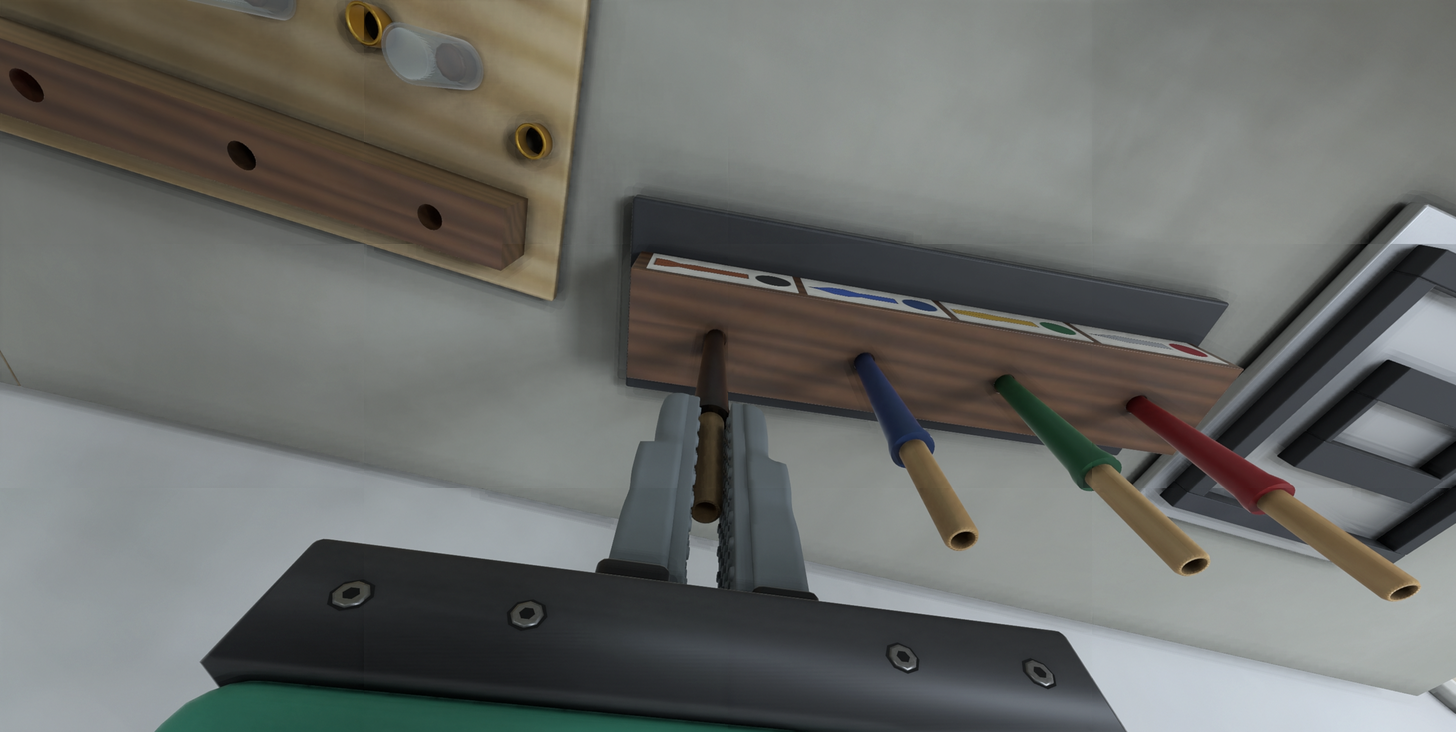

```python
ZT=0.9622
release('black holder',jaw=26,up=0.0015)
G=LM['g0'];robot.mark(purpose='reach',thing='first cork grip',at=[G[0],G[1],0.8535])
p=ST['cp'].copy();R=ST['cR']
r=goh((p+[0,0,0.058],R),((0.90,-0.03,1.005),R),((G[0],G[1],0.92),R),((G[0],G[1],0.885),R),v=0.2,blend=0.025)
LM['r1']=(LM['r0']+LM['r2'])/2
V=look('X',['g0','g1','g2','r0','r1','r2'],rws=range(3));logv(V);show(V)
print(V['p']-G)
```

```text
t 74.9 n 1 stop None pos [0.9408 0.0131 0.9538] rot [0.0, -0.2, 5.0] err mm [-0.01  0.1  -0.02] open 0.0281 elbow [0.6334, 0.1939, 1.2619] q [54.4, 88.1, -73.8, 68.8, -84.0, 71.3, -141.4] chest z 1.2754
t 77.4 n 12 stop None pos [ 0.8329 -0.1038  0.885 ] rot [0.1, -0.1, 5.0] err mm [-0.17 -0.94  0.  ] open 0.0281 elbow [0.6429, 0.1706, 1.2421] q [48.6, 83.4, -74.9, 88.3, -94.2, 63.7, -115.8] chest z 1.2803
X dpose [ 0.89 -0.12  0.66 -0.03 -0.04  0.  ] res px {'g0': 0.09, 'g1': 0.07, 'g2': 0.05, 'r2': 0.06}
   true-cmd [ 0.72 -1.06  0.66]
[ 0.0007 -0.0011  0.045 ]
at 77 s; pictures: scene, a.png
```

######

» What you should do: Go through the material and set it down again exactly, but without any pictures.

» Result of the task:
```python
ZT=0.9622
release('black holder',jaw=26,up=0.0015)
G=LM['g0'];robot.mark(purpose='reach',thing='first cork grip',at=[G[0],G[1],0.8535])
p=ST['cp'].copy();R=ST['cR']
r=goh((p+[0,0,0.058],R),((0.90,-0.03,1.005),R),((G[0],G[1],0.92),R),((G[0],G[1],0.885),R),v=0.2,blend=0.025)
LM['r1']=(LM['r0']+LM['r2'])/2
V=look('X',['g0','g1','g2','r0','r1','r2'],rws=range(3));logv(V);show(V)
print(V['p']-G)
```

```text
t 74.9 n 1 stop None pos [0.9408 0.0131 0.9538] rot [0.0, -0.2, 5.0] err mm [-0.01  0.1  -0.02] open 0.0281 elbow [0.6334, 0.1939, 1.2619] q [54.4, 88.1, -73.8, 68.8, -84.0, 71.3, -141.4] chest z 1.2754
t 77.4 n 12 stop None pos [ 0.8329 -0.1038  0.885 ] rot [0.1, -0.1, 5.0] err mm [-0.17 -0.94  0.  ] open 0.0281 elbow [0.6429, 0.1706, 1.2421] q [48.6, 83.4, -74.9, 88.3, -94.2, 63.7, -115.8] chest z 1.2803
X dpose [ 0.89 -0.12  0.66 -0.03 -0.04  0.  ] res px {'g0': 0.09, 'g1': 0.07, 'g2': 0.05, 'r2': 0.06}
   true-cmd [ 0.72 -1.06  0.66]
[ 0.0007 -0.0011  0.045 ]
at 77 s; pictures: scene, a.png
```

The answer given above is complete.